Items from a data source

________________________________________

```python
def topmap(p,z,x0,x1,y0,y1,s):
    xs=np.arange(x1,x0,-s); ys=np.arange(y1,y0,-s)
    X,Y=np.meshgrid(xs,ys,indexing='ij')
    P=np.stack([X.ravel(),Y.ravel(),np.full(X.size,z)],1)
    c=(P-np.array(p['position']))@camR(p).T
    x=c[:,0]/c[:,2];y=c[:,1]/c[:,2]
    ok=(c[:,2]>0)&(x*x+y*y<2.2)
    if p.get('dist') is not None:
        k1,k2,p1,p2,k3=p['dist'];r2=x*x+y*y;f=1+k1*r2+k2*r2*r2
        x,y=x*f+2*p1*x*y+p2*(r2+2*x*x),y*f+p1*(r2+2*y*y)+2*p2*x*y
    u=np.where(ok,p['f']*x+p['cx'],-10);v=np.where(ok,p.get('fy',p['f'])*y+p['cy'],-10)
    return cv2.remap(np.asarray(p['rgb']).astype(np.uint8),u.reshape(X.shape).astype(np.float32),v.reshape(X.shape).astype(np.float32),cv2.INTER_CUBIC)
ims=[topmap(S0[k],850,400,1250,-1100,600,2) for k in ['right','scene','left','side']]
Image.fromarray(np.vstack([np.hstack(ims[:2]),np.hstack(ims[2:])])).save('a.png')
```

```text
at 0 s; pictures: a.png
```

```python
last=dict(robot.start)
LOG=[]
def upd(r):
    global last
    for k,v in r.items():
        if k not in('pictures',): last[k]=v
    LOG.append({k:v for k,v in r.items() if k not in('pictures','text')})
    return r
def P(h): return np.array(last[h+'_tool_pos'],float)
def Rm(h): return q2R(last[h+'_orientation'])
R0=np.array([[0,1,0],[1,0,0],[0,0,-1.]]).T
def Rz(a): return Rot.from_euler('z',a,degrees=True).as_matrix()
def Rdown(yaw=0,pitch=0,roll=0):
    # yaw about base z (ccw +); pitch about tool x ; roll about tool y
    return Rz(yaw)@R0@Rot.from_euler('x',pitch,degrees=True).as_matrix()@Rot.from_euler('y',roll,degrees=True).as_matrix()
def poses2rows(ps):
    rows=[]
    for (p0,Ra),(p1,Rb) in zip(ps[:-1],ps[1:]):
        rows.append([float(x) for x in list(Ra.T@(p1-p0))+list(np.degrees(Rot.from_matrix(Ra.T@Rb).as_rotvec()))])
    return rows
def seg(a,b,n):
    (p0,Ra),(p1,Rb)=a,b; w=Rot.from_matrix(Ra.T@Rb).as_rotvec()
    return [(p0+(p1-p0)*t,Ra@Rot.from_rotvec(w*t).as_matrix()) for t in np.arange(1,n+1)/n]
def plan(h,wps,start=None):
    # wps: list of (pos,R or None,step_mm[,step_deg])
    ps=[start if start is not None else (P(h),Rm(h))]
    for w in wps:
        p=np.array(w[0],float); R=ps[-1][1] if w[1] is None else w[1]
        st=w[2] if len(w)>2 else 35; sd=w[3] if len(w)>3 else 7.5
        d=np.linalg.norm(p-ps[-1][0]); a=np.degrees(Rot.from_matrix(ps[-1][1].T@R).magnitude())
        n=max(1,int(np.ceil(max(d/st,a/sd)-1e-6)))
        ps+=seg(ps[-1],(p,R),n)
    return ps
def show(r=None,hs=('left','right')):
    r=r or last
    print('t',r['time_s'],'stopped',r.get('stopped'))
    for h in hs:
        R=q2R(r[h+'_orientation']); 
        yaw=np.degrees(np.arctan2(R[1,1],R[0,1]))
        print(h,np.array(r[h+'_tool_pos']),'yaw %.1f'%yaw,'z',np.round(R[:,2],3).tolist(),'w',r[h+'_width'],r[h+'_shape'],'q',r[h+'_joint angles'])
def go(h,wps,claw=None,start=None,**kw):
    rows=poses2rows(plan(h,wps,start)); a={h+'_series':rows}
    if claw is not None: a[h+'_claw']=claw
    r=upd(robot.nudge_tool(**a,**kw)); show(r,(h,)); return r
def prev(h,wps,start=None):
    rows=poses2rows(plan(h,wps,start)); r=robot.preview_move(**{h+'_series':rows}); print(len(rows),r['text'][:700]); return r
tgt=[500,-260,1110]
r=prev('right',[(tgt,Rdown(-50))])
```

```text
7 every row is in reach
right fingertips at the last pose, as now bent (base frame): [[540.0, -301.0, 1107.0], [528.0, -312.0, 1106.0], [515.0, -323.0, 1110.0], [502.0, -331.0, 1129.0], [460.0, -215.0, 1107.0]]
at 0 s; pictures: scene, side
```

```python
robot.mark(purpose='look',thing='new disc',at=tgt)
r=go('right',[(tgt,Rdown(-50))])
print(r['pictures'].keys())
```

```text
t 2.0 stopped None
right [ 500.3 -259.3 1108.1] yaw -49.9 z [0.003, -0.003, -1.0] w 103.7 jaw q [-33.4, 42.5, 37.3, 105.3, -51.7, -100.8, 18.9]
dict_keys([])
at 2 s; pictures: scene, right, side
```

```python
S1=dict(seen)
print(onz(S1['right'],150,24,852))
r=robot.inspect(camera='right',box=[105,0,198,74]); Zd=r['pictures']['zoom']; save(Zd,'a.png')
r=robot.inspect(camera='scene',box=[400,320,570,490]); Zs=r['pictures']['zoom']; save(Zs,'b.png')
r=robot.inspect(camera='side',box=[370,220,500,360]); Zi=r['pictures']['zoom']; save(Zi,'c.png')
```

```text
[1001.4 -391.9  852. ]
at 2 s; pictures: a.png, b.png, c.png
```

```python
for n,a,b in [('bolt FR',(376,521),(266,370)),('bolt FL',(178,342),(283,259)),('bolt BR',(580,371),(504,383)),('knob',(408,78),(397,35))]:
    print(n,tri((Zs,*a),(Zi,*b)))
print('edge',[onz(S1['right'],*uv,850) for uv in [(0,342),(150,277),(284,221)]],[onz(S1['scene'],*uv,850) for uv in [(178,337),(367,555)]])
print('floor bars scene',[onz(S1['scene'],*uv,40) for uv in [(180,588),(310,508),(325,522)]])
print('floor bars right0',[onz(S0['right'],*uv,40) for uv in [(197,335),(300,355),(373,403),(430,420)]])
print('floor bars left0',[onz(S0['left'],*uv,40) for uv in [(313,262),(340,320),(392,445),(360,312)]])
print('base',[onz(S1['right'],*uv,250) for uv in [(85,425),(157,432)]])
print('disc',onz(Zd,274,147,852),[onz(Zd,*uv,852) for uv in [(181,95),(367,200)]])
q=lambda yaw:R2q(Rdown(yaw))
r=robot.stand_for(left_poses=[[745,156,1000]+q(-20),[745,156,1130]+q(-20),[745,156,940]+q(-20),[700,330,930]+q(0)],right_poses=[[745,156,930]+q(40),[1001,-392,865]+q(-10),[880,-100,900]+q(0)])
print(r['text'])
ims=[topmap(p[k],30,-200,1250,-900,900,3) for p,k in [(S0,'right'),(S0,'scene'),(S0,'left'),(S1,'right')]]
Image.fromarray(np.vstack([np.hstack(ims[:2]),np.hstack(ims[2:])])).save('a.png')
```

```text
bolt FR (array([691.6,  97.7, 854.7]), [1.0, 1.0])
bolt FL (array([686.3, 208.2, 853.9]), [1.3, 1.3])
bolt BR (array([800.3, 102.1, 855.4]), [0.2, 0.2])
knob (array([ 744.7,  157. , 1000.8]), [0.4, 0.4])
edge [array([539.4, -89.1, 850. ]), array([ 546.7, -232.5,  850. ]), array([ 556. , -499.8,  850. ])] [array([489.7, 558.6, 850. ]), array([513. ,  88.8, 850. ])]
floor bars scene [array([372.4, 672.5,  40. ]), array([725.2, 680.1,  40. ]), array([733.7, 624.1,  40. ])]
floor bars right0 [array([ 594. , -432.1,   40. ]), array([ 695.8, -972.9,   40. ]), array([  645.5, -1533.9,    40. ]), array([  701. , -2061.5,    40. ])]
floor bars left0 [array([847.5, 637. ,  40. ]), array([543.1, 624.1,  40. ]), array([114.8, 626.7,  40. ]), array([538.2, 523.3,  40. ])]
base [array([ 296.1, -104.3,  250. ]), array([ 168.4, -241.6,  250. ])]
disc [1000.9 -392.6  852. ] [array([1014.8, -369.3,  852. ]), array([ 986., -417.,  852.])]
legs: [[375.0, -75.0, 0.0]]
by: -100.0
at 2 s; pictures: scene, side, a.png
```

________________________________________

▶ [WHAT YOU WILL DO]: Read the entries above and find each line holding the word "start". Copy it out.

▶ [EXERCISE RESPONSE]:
last=dict(robot.start)
def plan(h,wps,start=None):
    ps=[start if start is not None else (P(h),Rm(h))]
def go(h,wps,claw=None,start=None,**kw):
    rows=poses2rows(plan(h,wps,start)); a={h+'_series':rows}
def prev(h,wps,start=None):
    rows=poses2rows(plan(h,wps,start)); r=robot.preview_move(**{h+'_series':rows}); print(len(rows),r['text'][:700]); return r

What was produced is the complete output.